Electrochemical Measurement Cell
The measurement cell is an essential part of electrochemical experiments. The components of the cell are the working electrode, where the reactions of interest take place, the reference electrode, a standard half-cell to provide the voltage reference point, and the counter or auxiliary electrode that completes the circuit to allow current to pass through the cell. The cell can be as simple as a glass beaker with three electrodes suspended in an electrolyte solution. The solution in the cell can be a mixture of an electrolyte salt and the electroactive compound of interest. In some cases, these are one and the same. (Schematic of an electrochemical cell)
Components of the Electrochemical Cell
Working Electrode (WE)
The Working electrode is the electrode where the electrochemical reactions are studied. When studying solution electroactive species, the working electrode should be made of an inert material that does not undergo significant chemical or structural changes during the measurement. Examples of suitable electrodes are platinum, gold, or glassy carbon.
Reference Electrode (RE)
The Reference electrode is the electrode with a fixed, known potential, against which the applied potential is measured. The characteristics of the reference electrode are that it should be stable during the measurement and allow for the focus to be on changes at the working or sample electrode.
Counter (or Auxiliary) Electrode (CE)
The counter or auxiliary electrode completes the circuit and allows current to flow into the cell for the electrochemical reaction of interest. It should also be composed of an inert material with a larger area than the working electrode. A larger area is ideal, although not required, to minimize the voltage drop at the counter electrode. Examples of counter electrodes are coiled platinum wires or platinum gauzes.

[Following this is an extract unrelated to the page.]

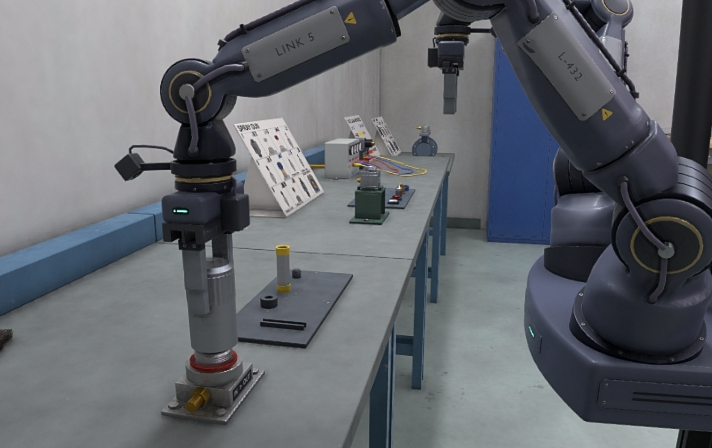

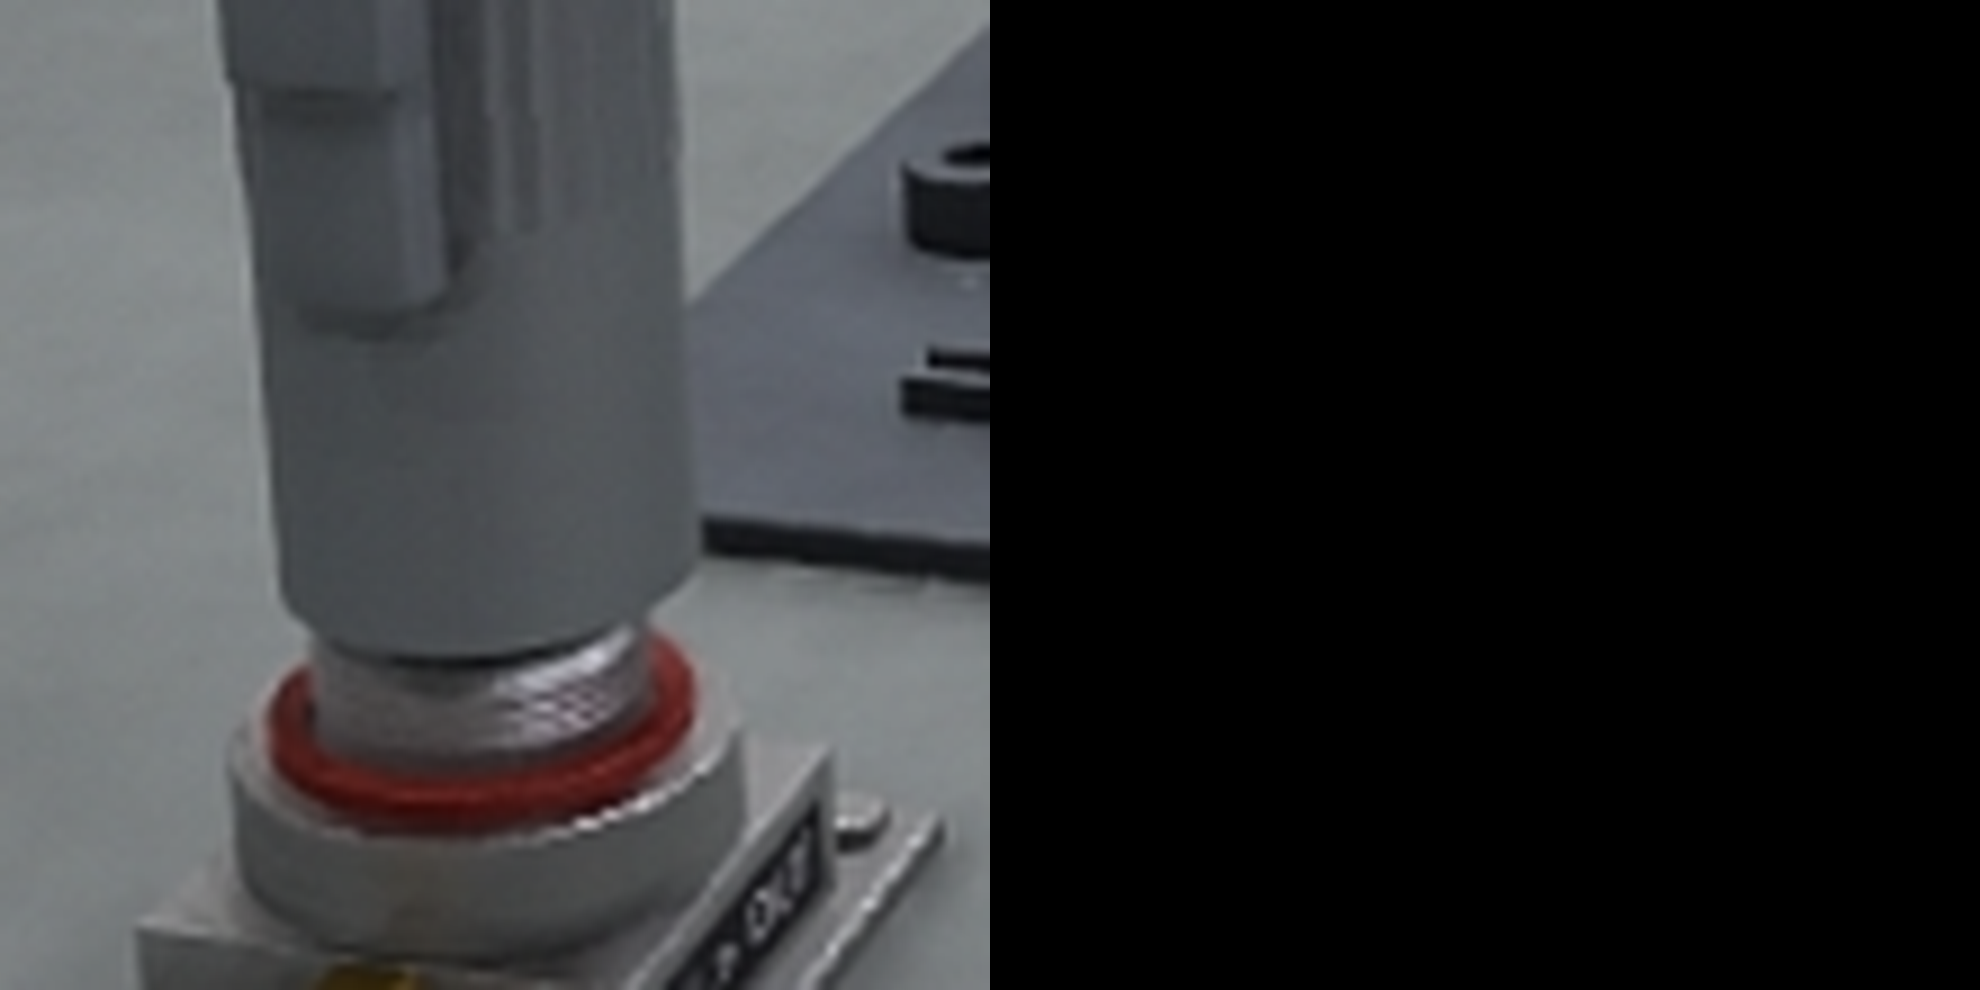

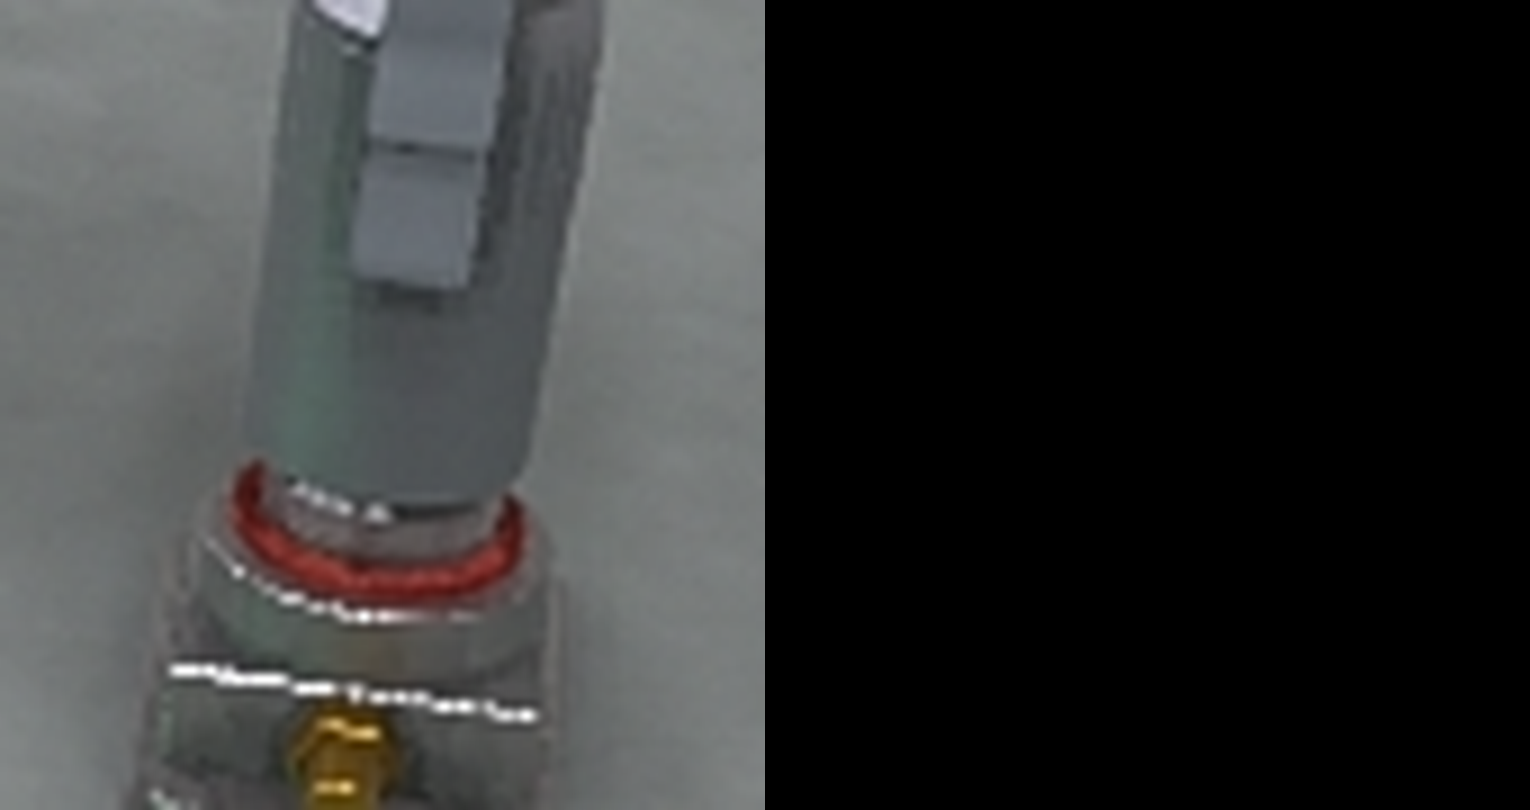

The electrolyte solution used in experiments is an important component of the electrochemical system. The electrolyte solution consists of several ingredients, including the electrolyte salt and the solvent. The ideal properties of the electrolyte solution are chemical and electrochemical inertness in the proposed experiment, with good conductivity.

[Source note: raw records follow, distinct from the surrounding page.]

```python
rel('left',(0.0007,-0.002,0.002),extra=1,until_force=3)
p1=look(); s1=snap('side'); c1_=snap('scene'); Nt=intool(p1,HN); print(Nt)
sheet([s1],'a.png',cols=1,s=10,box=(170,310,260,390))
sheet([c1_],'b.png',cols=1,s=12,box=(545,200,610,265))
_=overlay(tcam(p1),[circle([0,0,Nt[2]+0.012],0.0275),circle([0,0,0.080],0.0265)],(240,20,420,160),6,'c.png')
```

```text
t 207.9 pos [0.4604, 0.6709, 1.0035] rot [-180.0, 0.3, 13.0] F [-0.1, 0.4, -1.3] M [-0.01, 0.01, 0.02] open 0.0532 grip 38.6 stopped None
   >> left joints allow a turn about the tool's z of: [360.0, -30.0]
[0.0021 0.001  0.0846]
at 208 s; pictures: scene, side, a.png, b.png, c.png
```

The modes of transport of the reactants in an electrochemical cell are diffusion, migration, and convection. To simplify the understanding of the electrochemical system, migration, and convection are undesirable and should be mitigated. Migration is mitigated by having a high concentration of electrolyte salt relative to the reactant, and convection is mitigated by controlling the experimental timescale as well as eliminating stirring and vibrations.

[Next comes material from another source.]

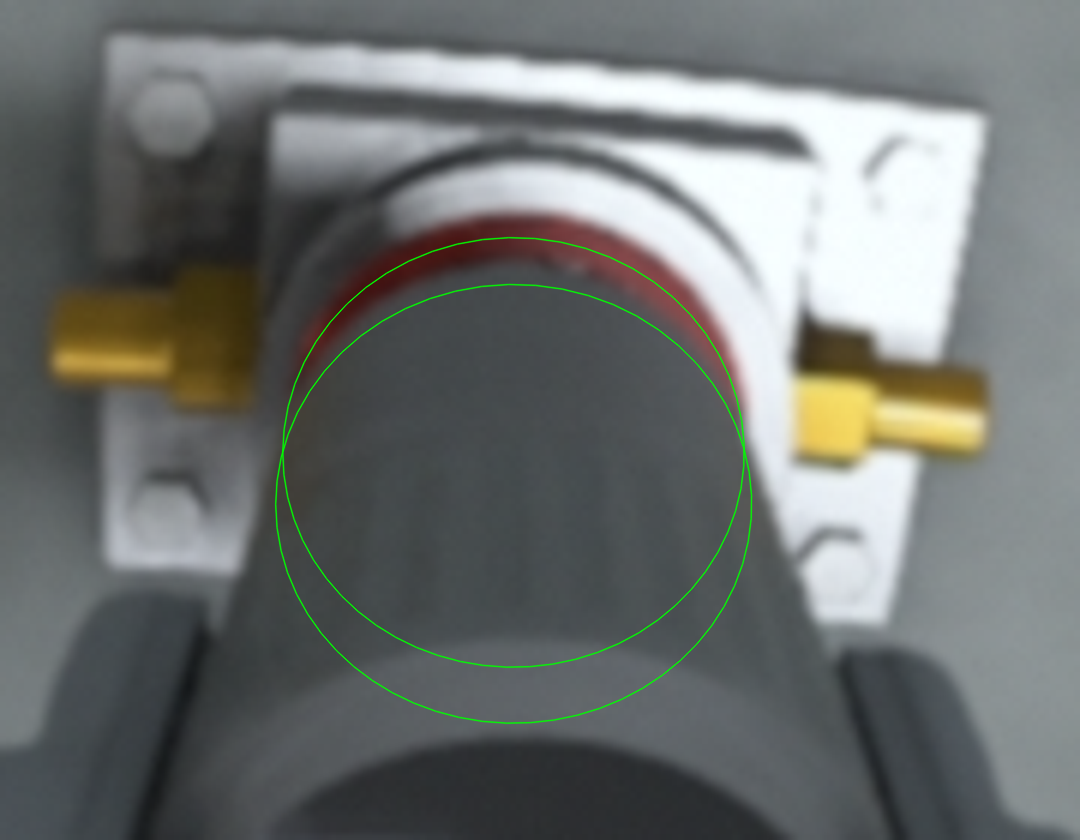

Physical electrochemistry is a branch of electrochemistry that focuses on the study of the fundamental physical principles underlying electrochemical processes. It deals with the relationship between electrical and chemical phenomena, providing insights into the mechanisms, kinetics, and thermodynamics of reactions occurring at the interfaces between conductive materials and electrolytes.
An understanding of the behavior of the electrode-electrolyte interface is fundamental as this is where charge transfer and mass transport interplay. This interplay governs electrochemical reactions, and it is crucial to elucidate the factors affecting the structure and composition of the interface to improve electrochemical processes. In particular, both the electrochemical kinetics and thermodynamics yield information about the speed and direction of electrochemical reactions through an understanding of the Butler-Volmer relationship, and the Nernst equation, respectively.
Physical electrochemistry has numerous practical applications, including battery and fuel cell development, electroplating, sensor technology, and electrochemical machining.